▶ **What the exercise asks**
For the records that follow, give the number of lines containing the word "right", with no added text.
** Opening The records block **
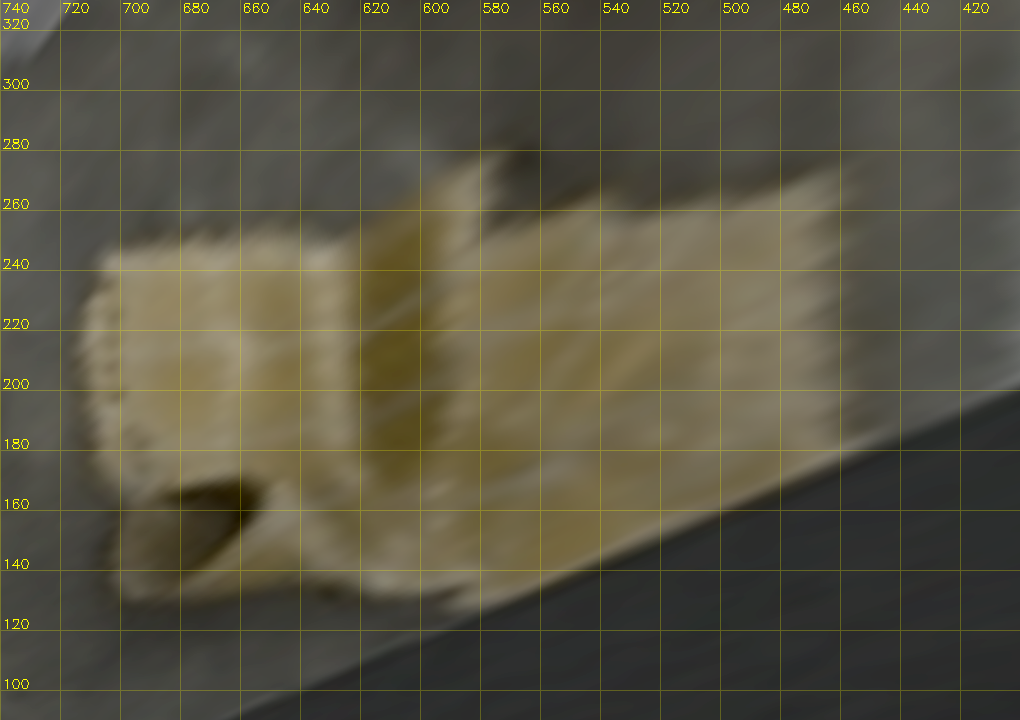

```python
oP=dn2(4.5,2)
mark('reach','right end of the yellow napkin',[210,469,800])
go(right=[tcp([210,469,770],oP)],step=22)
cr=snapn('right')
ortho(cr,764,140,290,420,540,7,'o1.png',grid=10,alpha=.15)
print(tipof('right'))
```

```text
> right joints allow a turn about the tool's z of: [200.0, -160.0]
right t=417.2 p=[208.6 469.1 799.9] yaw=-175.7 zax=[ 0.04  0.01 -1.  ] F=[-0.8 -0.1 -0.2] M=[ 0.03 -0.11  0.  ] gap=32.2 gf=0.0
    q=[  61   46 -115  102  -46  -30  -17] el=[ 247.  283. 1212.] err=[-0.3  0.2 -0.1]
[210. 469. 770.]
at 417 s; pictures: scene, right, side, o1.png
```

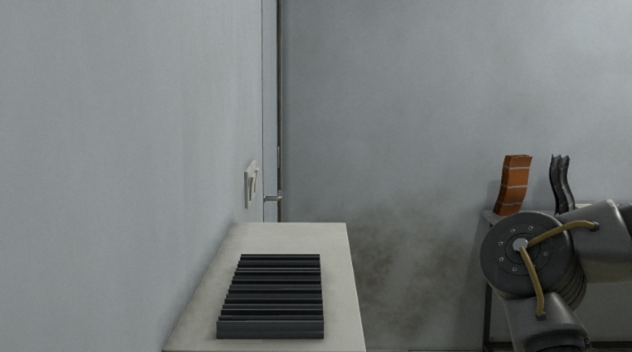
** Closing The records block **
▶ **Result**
7